As It Turns 20, Acclaimed Mod-Chic Castagna Is About to Get Bolder

From Castagna’s new experimental menus: a “tidal pool” of sea beans, pickled beets, and charcoal-singed red onions in chicken fat and mussel jus.
Image: Courtesy Castagna
Give Monique Siu credit. Her esteemed Castagna turns 20 this month on Southeast Hawthorne. She could have celebrated with a greatest hits menu circa 1999, when the restaurant ruled Portland’s food scene with simple, beautiful eats that channeled the French and Italian countryside.
But a throw-back menu didn’t seem like the right spirit. Castagna, known these days for chef Justin Woodward’s Michelin-caliber 20-course tasting menus, is hungry for change… again. Last year, next-door Castagna Café got a full makeover as OK Omens, a natural wine bar with Woodward’s playful bar food.

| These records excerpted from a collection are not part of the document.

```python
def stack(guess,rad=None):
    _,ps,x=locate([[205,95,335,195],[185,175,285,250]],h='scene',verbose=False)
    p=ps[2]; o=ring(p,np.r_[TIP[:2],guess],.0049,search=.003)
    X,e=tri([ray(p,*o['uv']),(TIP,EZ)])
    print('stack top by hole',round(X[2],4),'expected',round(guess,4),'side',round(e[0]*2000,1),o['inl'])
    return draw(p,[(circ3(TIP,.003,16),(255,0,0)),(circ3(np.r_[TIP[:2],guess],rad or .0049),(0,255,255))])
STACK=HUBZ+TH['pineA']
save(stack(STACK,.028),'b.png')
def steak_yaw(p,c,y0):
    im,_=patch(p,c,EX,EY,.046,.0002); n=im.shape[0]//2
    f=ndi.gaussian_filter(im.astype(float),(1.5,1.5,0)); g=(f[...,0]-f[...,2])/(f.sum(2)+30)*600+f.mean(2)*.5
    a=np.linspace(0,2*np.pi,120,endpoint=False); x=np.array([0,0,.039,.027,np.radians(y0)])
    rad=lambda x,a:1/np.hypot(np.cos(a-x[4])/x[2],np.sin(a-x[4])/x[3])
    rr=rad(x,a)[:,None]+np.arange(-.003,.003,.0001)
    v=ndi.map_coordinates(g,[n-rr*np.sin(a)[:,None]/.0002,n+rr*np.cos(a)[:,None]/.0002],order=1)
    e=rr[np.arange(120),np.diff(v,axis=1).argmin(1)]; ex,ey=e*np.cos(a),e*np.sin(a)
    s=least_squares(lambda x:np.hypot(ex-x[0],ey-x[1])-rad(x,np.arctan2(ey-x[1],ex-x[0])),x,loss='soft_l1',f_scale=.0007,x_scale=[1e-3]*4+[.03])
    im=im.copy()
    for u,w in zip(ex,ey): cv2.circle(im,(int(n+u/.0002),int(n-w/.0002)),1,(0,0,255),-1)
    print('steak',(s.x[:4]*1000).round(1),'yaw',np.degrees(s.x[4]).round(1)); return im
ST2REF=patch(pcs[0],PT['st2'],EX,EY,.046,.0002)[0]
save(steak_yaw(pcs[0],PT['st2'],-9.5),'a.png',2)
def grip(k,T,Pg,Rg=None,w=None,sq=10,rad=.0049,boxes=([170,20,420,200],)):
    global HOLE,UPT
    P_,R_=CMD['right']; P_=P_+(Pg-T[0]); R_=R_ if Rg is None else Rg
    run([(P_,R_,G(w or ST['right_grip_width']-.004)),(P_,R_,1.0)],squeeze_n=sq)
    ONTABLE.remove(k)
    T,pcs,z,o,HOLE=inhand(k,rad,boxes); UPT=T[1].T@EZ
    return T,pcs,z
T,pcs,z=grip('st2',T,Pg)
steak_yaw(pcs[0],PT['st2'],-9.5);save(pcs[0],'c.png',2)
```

Now, Eat Beat has word on Castagna’s next idea—a more casual and experimental menu option in the mothership dining room available on Wednesday and Thursday nights only, beginning April 24. Think: roughly five courses, for roughly $75, with bigger portions and flavors that are variously raunchy, refined, spicy, or just eaten with your hands. In short, this is a major contrast to Woodward’s most formal, 20-course tasting menu (available Wednesday-Saturday).
Each menu will have a theme and run twice-weekly for two months. “Essentially, I’m only serving each one eight times, so get it while the getting is good,” says Woodward, with a laugh. Also expect interesting natural wines, ciders or beer pairings from playful wine ace Brent Braun, who does double duty at Castagna and OK Omens.

Chef Justin Woodward
Image: Courtesy Marielle Dezurick
Up first: “Surf & Turf.” Among the dishes that caught my eye: squid ink brioche; congee crowned with crispy lamb belly and shaved geoduck (take note: Woodward is a congee maven); spicy pork jowl served Korean ssam style, with lettuce wrappers; and a “tidal pool” of sea beans, pickled beets, and charcoal-singed red onions in chicken fat and mussel jus. Can I just say: I am so ready for this.
Woodward, always the perfectionist, has already mapped out the next five menus. Based on a sneak peak, concepts include early summer’s “Green” theme (nettle garlic knots to tarragon-wrapped green apples) to late summer’s “Carmine” menu (celebrating red foods, tomatoes to roses). Fall goes to the “Birds,” featuring a meal of yakitori, broth and bread, “a massive herb salad,” family-style Peruvian chicken, and a mysterious dessert listed only as “black crow.”
As Woodward tells it, these are dishes he’s been dying to cook, but they don’t fit with the tasting menu’s heady ideas, small portions and intense plating. “Mostly, I don’t want them to be stuffy or pretentious—just more fun, but still operating on a high level.”
Given Woodward’s talent, this could be the surprise hit of the year.